[PATCH] D34025: [SCEV] Teach SCEVExpander to expand BinPow

Sanjoy Das via Phabricator via llvm-commits llvm-commits at lists.llvm.org
Sat Jun 10 12:47:14 PDT 2017


sanjoy added a comment.

In https://reviews.llvm.org/D34025#777416, @mkazantsev wrote:

> Sanjoy, what is the difference between having one SCEV with exponential number of operands or having a SCEV tree with 2 operands in each node, but the same number of operands in total? We won't win anything doing so.

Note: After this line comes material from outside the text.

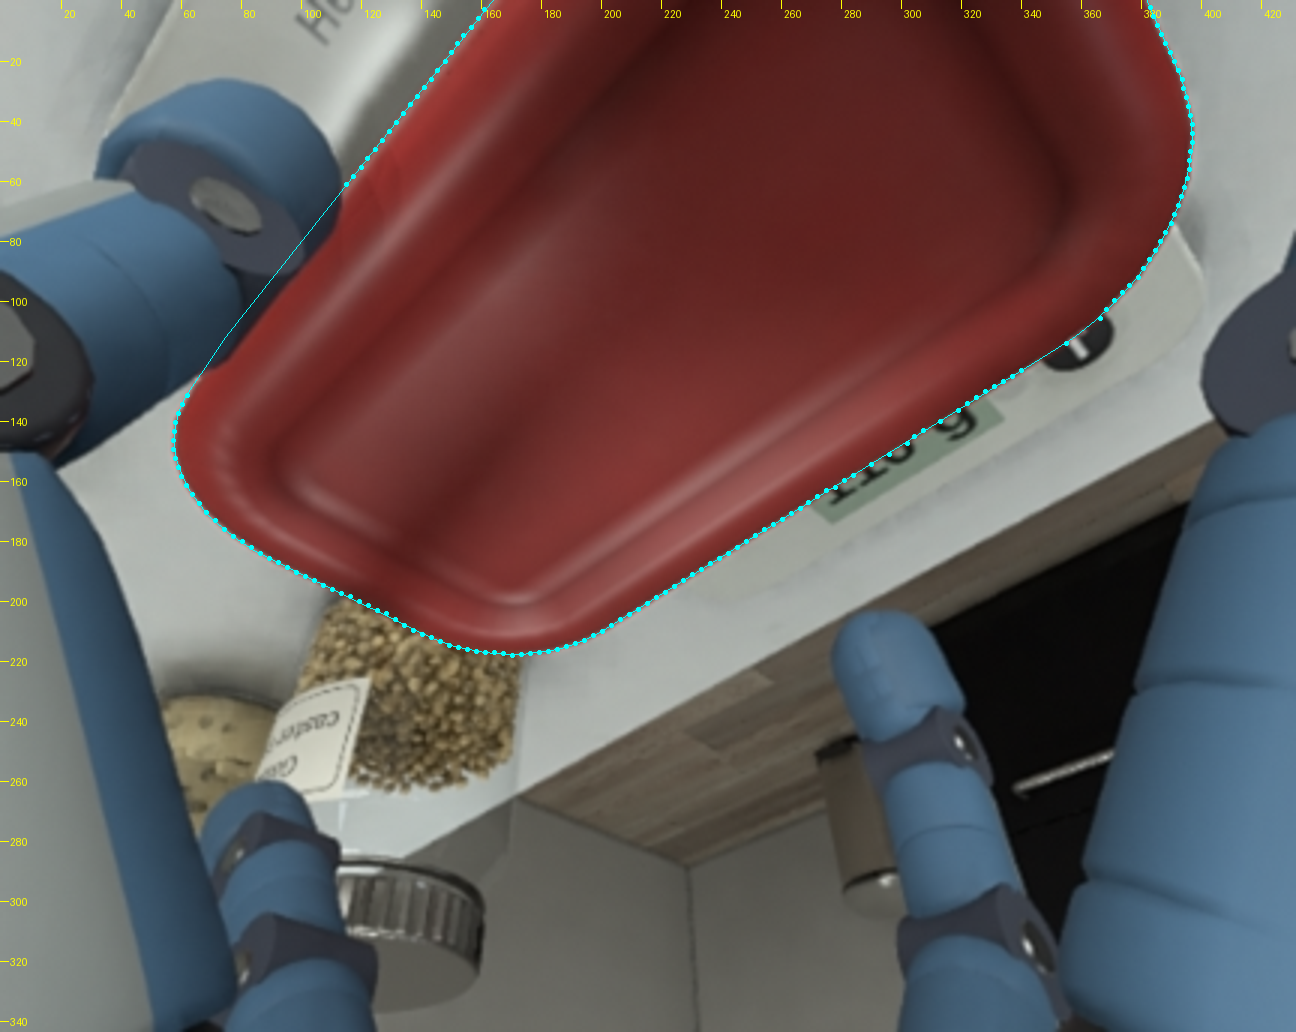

I don't think you'll need the same number of operands in total in the second case.  IIUC, the problematic IR is:

  x1 = x0 * x0;
  x2 = x1 * x1;
  x3 = x2 * x2;
  x4 = x3 * x3;

where the SCEV expression for `x4` ends up being `(x0 * x0 * ... 16 times)`.  This, in turn, gets lowered into:

  xa = x0 * x0;
  xb = xa * x0;
  ... 15 instructions

I'm postulating that the real problem was that we created a SCEV for `x4` with 16 operands.  If we instead had the SCEV for `x4` be:

  // Writing it this way since printing SCEVs obscures SCEV identity
  S0 = x0 * x0;
  S1 = S0 * S0;
  S2 = S1 * S1;
  S3 = S2 * S2;

then the expansion would naturally have been

  xa = x0 * x0;  // expand(S0)
  xb = xa * xa;  // expand(S1)
  xc = xb * xb;  // expand(S2)
  xd = xc * xc;  // expand(S3)

(Note that `expand` tries to re-use already expanded expressions, see `InsertedExpressions`).

Two caveats though:

1. Obviously, we don't want to prevent SCEV for merging multiplication-of-multiplication expressions completely -- some of that is required for good simplification.  We just want to do that up to a sane limit.
2. This patch may still be a good idea, but for that you'll have to make a case by claiming that the new expanded form is a more canonical expansion of `SCEVMulExpr` s, not by claiming it is a bugfix.  You'll also need to show that other passes don't get pessimized by such multiplication trees (unlikely).